Protection Modes

OLED Guard Pro offers four overlay modes, each with different visual characteristics and effectiveness.

The default and most effective mode. Renders an animated blue-noise pattern that exercises OLED sub-pixels subtly over time.

  • Multi-octave sampling for natural-looking patterns
  • Spatially decorrelated across screen regions
  • Time-varying motion prevents the overlay itself from causing burn-in
  • Adjustable speed and scale

Best for: All use cases. The noise pattern is subtle enough to be nearly invisible at low intensities.

Static

A uniform flat overlay that dims the screen evenly.

  • Simplest mode — applies consistent dimming everywhere
  • No animation or movement
  • Lowest GPU usage

Best for: Simple dimming when you just want to reduce overall brightness.

Pixel Shift

Subtly shifts content by 1-2 pixels in a circular pattern over time.

  • Prevents static content from staying in exactly the same position
  • Very subtle — most users won't notice it
  • Works alongside other modes

Best for: Supplementary protection — combines well with Noise mode.

Dithering

An animated Bayer matrix dithering pattern.
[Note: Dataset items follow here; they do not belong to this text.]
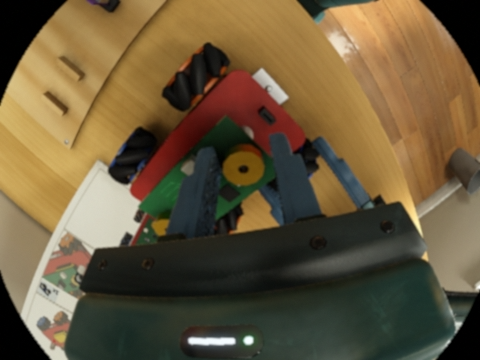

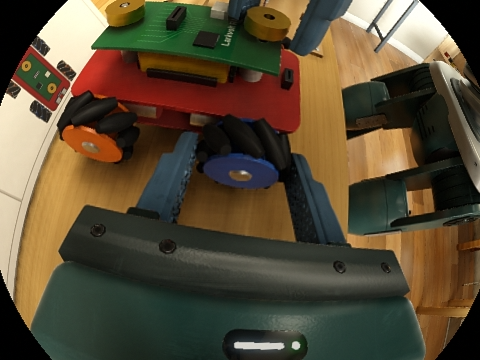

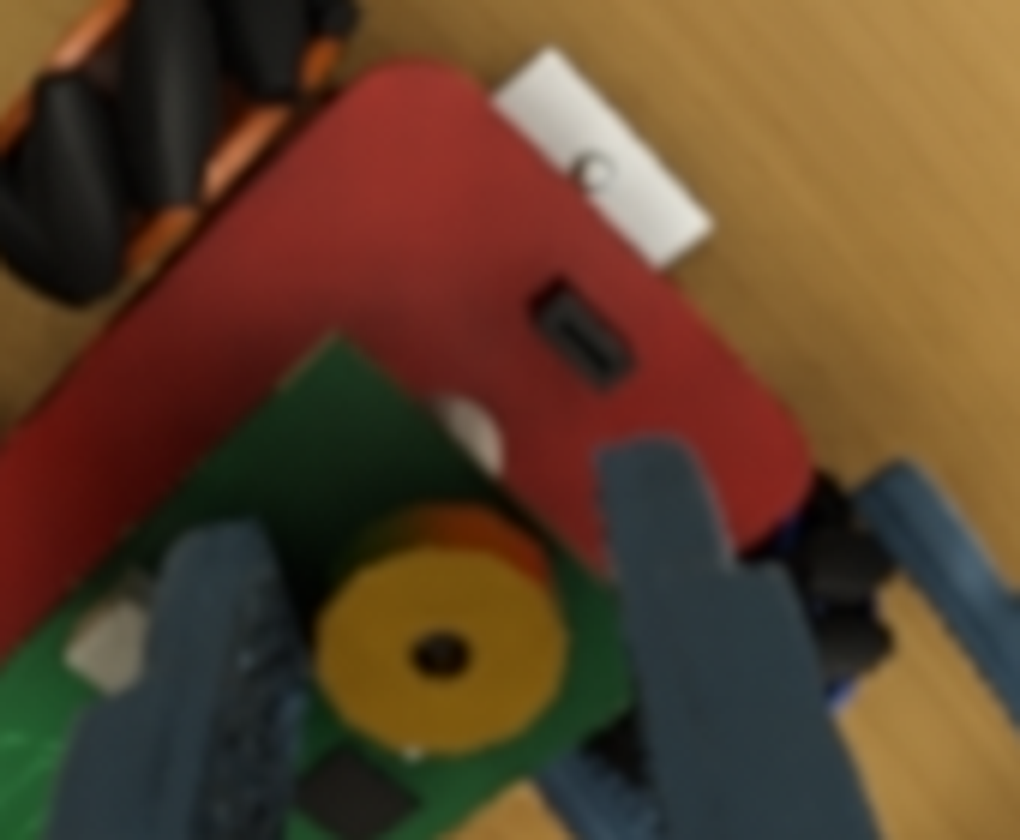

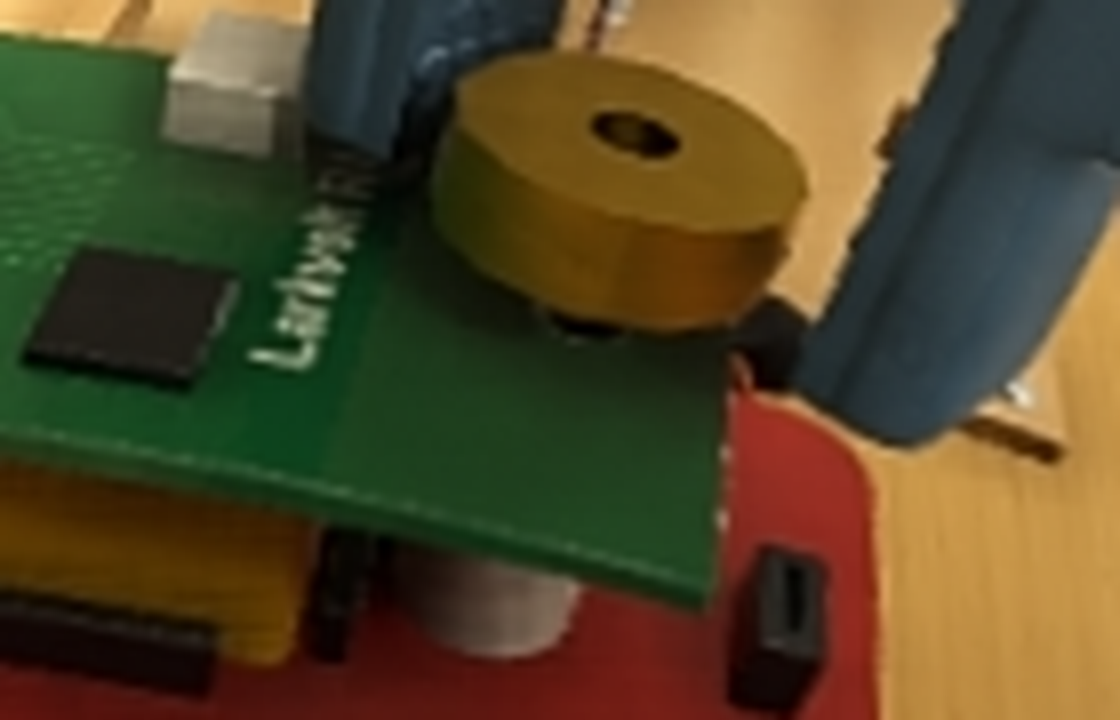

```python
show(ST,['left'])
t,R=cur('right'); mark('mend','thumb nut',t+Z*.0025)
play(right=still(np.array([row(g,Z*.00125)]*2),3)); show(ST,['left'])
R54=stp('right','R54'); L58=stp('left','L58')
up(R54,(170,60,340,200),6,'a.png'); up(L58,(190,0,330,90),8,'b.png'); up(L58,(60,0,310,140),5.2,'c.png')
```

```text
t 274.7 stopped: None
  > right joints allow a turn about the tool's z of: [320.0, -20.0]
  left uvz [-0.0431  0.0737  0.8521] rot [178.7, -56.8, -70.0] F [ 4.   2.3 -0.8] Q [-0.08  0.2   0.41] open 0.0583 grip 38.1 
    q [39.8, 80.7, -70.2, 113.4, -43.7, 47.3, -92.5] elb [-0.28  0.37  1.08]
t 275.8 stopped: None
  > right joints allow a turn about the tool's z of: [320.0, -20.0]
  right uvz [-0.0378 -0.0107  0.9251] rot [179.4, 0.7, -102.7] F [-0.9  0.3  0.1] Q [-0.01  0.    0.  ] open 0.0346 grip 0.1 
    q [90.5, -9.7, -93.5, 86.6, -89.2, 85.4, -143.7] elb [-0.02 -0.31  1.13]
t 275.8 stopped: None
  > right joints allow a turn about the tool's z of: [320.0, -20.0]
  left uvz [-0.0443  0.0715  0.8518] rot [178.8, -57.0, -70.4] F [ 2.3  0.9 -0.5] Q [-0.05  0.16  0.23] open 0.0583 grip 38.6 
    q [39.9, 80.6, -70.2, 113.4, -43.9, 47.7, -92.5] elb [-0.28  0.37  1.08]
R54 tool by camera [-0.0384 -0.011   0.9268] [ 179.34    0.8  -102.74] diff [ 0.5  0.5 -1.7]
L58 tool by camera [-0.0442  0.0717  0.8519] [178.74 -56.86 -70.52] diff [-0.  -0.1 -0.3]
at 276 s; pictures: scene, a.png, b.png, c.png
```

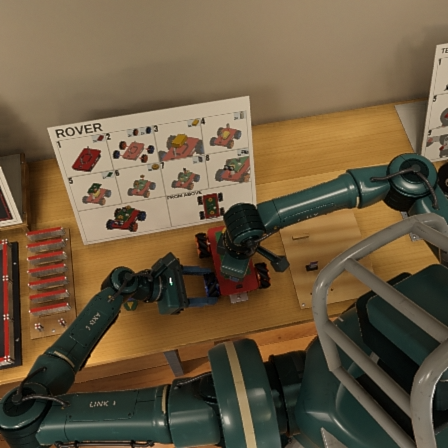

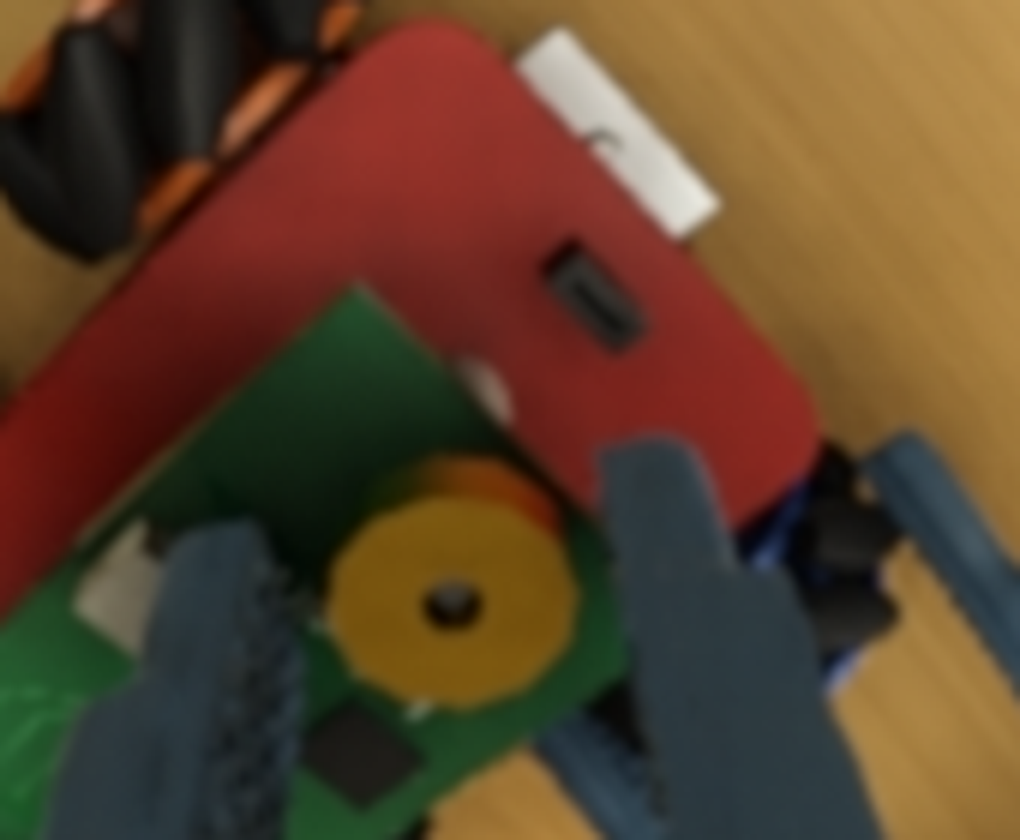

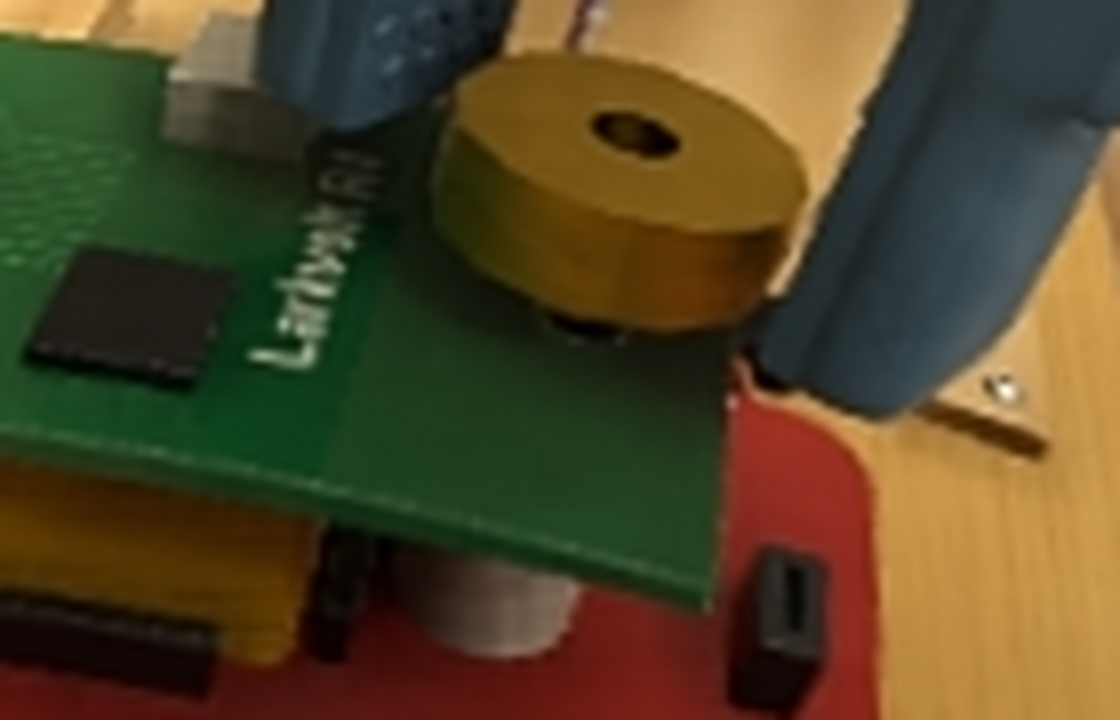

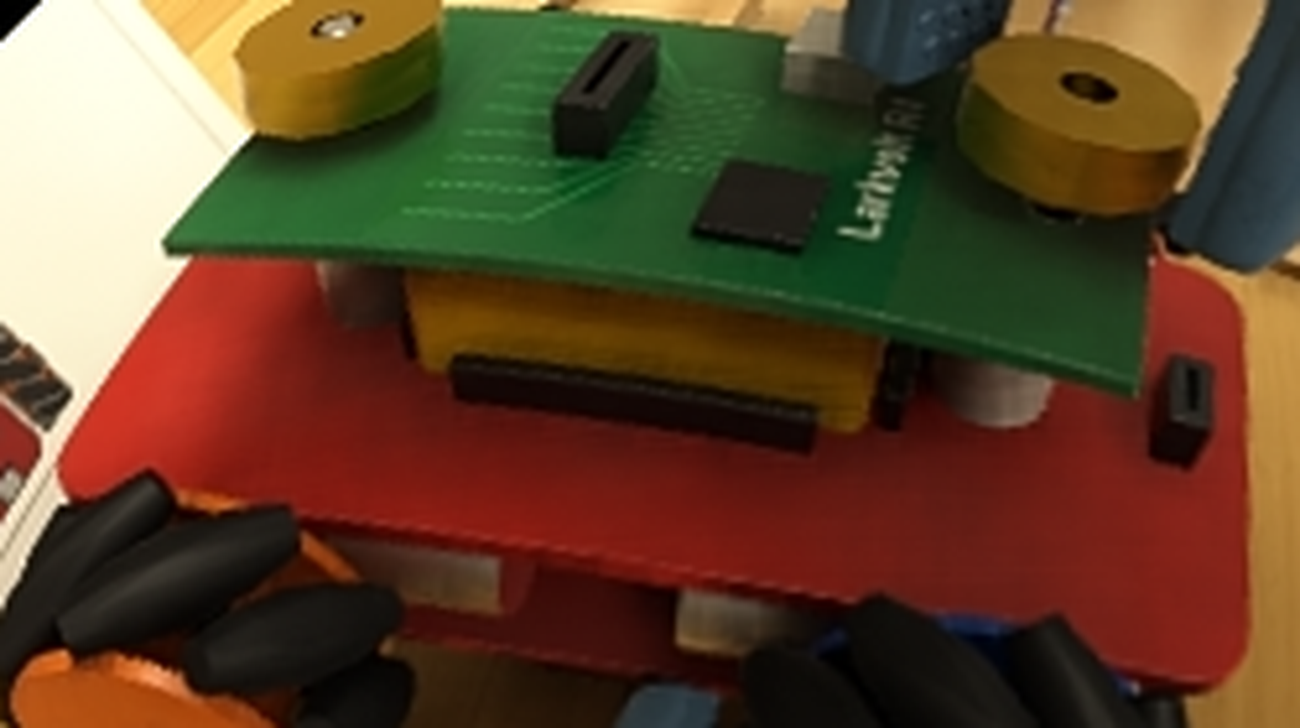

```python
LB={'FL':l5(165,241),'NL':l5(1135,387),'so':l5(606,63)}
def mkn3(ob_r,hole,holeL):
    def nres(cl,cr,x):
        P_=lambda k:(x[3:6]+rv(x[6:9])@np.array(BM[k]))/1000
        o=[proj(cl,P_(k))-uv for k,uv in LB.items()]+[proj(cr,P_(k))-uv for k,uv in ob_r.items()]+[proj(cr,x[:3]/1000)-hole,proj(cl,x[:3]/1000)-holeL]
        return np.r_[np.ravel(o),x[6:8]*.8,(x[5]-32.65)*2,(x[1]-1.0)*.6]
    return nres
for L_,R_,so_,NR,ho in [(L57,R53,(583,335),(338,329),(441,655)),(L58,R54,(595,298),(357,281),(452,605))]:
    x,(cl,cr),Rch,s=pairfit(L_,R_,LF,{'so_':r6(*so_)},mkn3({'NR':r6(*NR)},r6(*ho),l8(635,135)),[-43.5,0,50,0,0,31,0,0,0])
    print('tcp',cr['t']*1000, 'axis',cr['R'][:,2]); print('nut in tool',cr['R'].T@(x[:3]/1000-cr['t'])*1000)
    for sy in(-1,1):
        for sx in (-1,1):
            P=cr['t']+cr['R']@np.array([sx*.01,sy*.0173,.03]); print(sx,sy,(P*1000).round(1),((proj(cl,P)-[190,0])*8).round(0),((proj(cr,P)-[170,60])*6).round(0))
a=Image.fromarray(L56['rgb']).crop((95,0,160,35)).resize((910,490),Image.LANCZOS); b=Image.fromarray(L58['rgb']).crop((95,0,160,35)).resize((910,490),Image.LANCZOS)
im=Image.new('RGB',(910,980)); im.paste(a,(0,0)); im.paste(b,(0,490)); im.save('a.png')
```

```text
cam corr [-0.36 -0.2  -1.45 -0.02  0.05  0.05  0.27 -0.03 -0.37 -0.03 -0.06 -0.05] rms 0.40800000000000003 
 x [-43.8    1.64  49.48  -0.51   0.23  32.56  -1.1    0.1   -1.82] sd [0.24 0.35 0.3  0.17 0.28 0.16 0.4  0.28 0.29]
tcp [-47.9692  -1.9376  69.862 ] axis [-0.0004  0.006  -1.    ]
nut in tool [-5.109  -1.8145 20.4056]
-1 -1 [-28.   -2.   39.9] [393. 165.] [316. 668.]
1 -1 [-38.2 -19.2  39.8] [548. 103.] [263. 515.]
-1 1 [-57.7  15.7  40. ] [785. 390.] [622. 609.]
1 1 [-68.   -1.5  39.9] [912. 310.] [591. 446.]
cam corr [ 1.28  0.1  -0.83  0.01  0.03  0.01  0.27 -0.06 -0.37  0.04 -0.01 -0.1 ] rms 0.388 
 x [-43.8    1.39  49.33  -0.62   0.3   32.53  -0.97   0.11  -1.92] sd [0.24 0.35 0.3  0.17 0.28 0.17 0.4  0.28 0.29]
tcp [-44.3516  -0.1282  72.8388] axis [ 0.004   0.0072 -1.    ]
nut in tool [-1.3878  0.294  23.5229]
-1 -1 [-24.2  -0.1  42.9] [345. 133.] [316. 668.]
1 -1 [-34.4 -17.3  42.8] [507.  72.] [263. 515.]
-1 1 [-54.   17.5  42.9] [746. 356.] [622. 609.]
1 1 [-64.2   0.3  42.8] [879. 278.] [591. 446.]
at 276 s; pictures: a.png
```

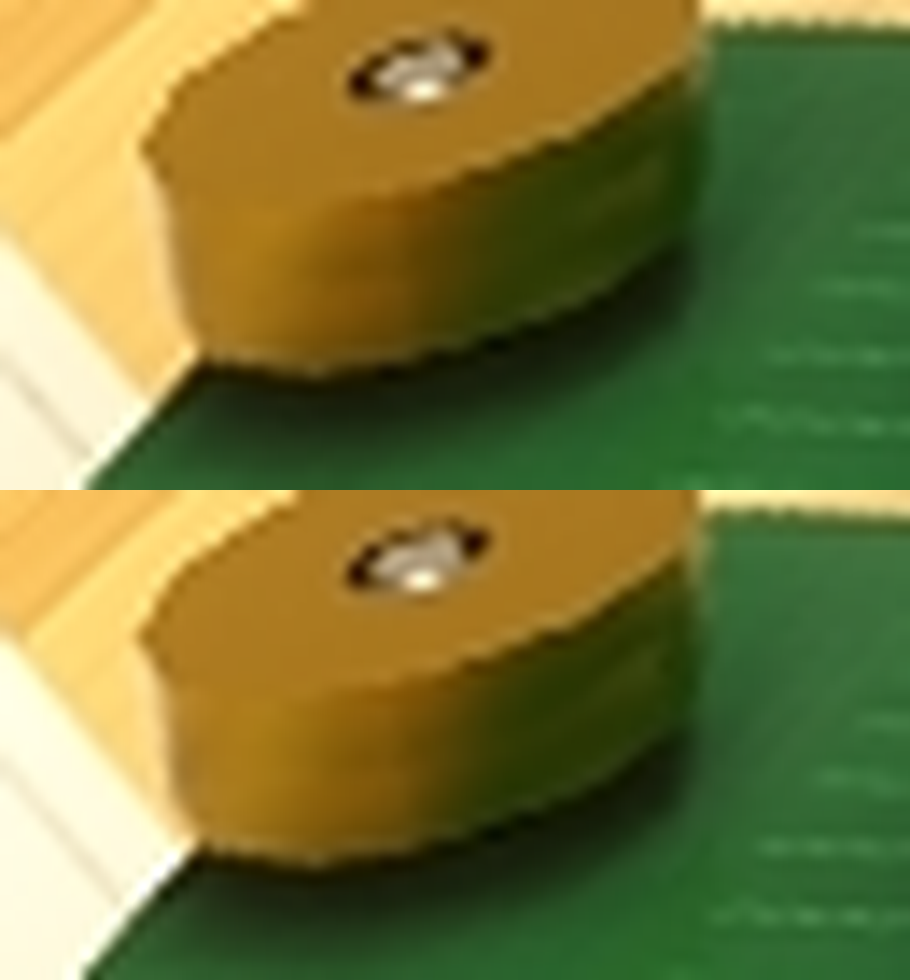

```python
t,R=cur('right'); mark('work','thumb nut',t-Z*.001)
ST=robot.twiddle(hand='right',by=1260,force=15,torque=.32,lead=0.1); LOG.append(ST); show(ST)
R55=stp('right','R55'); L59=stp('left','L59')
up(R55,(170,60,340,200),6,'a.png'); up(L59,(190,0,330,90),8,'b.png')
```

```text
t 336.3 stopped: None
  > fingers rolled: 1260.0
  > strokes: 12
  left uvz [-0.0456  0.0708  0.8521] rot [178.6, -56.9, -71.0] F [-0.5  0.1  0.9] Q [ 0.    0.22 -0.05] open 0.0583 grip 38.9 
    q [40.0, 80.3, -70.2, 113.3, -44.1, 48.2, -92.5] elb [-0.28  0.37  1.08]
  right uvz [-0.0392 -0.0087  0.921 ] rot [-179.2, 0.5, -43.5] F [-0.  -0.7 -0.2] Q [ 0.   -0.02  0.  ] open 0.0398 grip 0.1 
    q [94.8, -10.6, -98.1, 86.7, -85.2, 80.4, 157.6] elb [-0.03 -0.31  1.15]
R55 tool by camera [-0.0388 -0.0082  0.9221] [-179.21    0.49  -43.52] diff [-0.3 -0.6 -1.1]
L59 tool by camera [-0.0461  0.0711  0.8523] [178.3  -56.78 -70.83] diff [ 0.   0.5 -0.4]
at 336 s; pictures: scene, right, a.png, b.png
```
  • Ordered dithering creates a structured overlay
  • Animated to prevent static patterns
  • More visible than Noise but effective at lower intensities

Best for: Users who prefer structured patterns over organic noise.

Automatic Mode

Instead of choosing a fixed mode, Automatic Mode uses a closed-loop feedback controller to adjust protection parameters in real-time based on what's actually on screen.

It monitors:

  • Average brightness — how bright the screen content is
  • Bright pixel ratio — what percentage of pixels are above the risk threshold
  • Average exposure — accumulated burn-in risk across the screen
  • Peak exposure — the worst hotspot on screen
  • High-risk ratio — percentage of pixels in the danger zone

Based on these metrics, it continuously adjusts sensitivity, accumulation speed, recovery speed, and overlay intensity. No manual tuning required.